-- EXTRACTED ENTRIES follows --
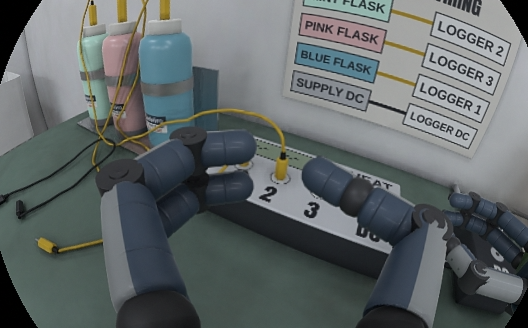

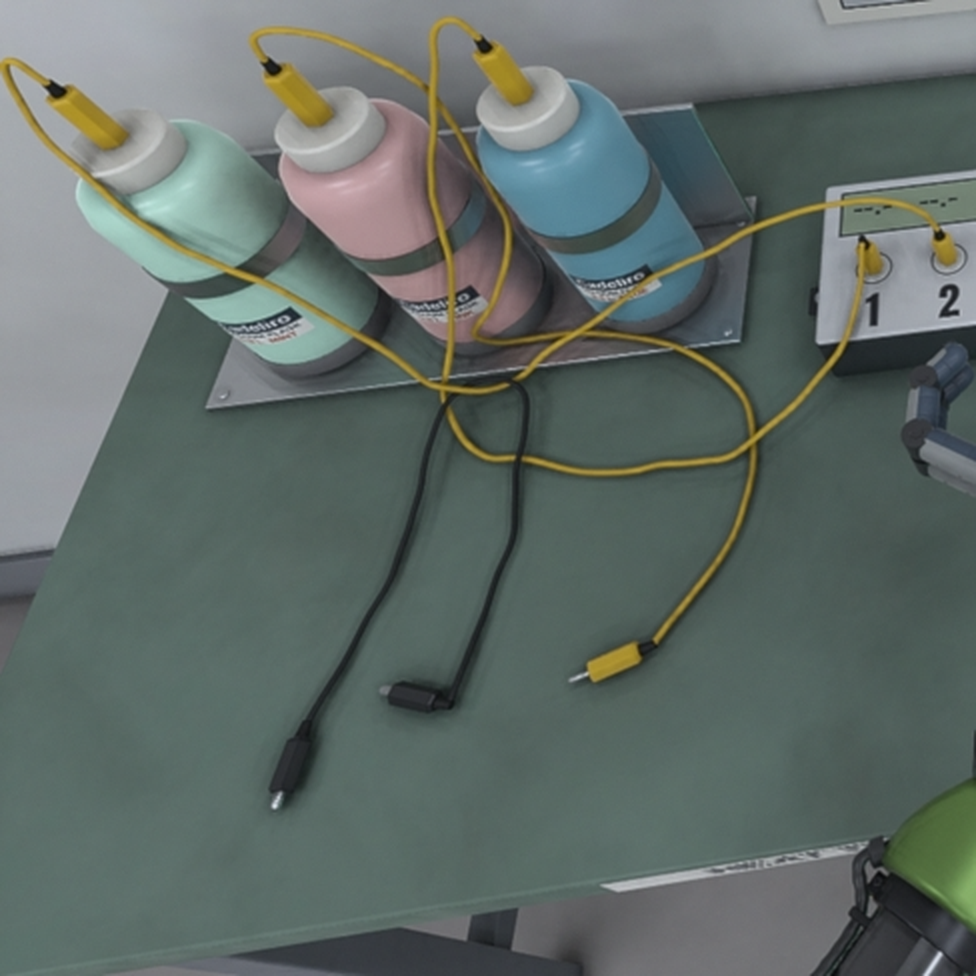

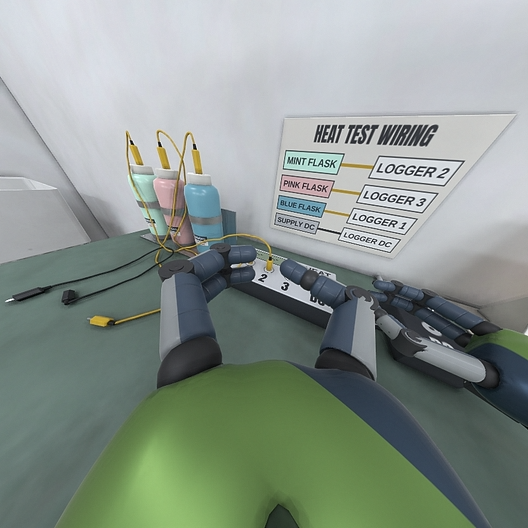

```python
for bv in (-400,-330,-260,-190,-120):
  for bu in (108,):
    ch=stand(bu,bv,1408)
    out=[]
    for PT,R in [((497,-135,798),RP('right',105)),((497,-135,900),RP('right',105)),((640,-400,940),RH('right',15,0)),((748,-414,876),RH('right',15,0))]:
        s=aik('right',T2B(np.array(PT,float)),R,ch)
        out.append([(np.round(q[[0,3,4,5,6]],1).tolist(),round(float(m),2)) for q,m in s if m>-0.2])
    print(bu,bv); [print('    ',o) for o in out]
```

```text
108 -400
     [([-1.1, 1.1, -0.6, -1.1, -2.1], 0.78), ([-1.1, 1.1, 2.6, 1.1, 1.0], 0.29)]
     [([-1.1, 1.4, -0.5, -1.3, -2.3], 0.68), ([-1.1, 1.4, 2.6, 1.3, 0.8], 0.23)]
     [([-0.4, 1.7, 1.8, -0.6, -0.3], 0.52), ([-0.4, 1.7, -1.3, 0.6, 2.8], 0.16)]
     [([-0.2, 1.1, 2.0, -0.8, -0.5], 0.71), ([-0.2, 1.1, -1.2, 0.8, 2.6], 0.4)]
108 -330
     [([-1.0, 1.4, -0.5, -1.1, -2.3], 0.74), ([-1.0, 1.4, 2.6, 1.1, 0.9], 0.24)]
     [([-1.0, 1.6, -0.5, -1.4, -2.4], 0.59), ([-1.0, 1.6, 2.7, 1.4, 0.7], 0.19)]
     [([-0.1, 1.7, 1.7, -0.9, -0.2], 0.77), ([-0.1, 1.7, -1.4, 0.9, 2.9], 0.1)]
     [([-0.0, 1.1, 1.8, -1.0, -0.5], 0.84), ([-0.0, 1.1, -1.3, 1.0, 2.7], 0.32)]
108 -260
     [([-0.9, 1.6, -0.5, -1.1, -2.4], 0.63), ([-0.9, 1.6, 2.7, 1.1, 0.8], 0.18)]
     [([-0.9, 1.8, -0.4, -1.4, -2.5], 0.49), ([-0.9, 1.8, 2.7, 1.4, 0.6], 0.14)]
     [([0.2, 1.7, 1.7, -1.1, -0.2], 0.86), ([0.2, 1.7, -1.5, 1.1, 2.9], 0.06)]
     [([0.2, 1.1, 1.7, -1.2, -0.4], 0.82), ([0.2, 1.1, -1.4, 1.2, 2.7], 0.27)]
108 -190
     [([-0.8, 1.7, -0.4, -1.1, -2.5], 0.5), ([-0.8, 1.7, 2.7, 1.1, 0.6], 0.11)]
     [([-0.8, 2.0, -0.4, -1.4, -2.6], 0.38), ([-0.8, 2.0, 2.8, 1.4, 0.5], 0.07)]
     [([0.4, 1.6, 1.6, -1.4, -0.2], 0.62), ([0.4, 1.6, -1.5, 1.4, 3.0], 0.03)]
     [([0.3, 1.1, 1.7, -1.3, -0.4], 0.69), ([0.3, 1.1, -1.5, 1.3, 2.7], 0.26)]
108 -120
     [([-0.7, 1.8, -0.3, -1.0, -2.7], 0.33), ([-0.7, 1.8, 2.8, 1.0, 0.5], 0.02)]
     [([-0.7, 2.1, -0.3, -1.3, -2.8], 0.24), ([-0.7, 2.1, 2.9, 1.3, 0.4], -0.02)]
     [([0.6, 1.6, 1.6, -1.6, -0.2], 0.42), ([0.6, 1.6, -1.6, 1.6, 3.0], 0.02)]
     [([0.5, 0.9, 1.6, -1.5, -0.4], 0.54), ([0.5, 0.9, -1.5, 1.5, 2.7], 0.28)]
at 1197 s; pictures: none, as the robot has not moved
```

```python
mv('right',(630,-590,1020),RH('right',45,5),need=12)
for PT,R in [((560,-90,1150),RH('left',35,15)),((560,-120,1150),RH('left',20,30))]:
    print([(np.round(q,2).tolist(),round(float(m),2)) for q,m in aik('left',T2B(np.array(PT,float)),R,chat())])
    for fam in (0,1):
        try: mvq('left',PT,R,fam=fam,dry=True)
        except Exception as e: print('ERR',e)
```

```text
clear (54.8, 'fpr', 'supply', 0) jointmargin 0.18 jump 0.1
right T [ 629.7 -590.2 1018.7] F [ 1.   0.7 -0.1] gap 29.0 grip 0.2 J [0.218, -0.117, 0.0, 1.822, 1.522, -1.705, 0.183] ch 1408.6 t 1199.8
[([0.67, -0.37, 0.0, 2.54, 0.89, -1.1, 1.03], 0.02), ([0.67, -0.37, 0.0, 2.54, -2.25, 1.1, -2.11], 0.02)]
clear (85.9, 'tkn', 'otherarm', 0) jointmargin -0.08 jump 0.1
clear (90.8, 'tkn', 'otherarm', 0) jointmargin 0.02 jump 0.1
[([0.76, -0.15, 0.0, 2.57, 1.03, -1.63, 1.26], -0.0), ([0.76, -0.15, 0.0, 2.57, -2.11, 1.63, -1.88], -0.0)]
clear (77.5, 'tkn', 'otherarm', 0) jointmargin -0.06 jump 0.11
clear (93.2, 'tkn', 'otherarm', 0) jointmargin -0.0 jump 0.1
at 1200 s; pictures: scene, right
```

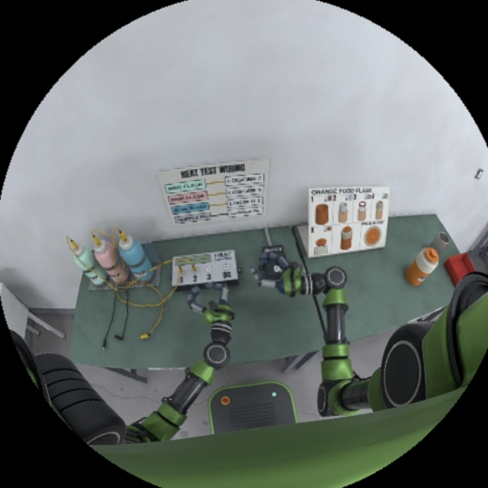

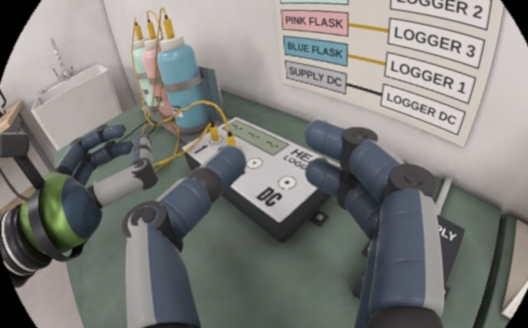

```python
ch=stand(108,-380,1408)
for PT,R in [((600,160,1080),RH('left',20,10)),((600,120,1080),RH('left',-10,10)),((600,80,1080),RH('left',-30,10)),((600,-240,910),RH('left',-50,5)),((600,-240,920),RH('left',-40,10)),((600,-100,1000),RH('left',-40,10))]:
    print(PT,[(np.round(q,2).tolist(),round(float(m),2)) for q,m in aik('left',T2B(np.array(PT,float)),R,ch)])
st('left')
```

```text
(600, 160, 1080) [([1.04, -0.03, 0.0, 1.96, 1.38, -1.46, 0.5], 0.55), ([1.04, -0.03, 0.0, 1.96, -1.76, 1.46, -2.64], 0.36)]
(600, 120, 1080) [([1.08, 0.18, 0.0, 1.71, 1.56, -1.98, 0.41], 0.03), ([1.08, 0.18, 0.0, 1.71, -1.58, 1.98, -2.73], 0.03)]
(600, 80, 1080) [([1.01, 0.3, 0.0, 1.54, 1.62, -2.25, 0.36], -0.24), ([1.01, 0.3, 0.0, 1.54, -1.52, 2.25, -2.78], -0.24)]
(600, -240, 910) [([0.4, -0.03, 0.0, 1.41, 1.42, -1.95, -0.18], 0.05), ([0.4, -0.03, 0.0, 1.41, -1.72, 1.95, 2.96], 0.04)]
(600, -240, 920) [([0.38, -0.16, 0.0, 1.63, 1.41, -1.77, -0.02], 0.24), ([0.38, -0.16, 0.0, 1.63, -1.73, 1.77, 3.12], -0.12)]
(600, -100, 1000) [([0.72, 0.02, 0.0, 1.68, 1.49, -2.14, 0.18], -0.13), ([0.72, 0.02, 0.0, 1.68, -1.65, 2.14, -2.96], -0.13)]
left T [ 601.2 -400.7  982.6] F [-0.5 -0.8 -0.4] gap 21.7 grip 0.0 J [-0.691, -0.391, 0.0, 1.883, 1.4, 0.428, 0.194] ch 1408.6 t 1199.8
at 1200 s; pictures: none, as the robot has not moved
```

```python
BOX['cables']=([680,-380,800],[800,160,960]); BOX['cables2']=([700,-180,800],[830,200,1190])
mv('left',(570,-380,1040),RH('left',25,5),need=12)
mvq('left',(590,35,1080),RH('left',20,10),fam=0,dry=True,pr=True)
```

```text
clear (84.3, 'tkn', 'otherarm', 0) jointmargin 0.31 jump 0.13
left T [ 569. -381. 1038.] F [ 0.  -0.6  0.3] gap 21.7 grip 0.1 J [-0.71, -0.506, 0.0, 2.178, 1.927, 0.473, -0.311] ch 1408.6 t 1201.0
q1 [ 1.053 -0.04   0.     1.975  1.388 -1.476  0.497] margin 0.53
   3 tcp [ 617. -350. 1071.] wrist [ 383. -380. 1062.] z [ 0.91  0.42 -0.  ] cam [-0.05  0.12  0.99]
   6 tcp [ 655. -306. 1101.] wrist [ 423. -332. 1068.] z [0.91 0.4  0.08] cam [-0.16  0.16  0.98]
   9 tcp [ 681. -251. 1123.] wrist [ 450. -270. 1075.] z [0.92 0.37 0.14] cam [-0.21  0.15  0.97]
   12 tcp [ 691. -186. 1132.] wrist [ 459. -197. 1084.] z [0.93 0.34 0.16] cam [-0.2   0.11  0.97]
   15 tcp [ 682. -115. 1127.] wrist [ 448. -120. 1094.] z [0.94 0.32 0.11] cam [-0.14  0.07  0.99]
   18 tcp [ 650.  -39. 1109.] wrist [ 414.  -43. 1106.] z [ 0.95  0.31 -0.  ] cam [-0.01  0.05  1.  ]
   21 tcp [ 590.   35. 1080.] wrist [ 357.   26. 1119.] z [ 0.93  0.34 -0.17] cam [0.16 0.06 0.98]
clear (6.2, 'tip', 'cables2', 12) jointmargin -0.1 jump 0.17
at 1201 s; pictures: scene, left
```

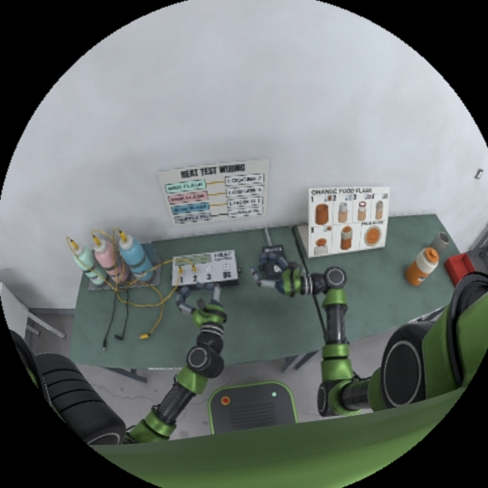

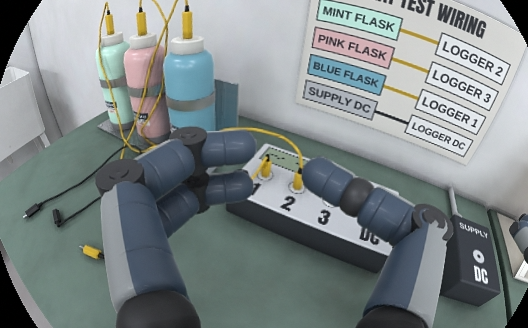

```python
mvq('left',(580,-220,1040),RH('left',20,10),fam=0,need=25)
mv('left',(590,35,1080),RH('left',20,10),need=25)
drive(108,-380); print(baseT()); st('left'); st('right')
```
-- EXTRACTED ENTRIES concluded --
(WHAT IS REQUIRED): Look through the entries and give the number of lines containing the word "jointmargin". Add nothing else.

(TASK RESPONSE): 7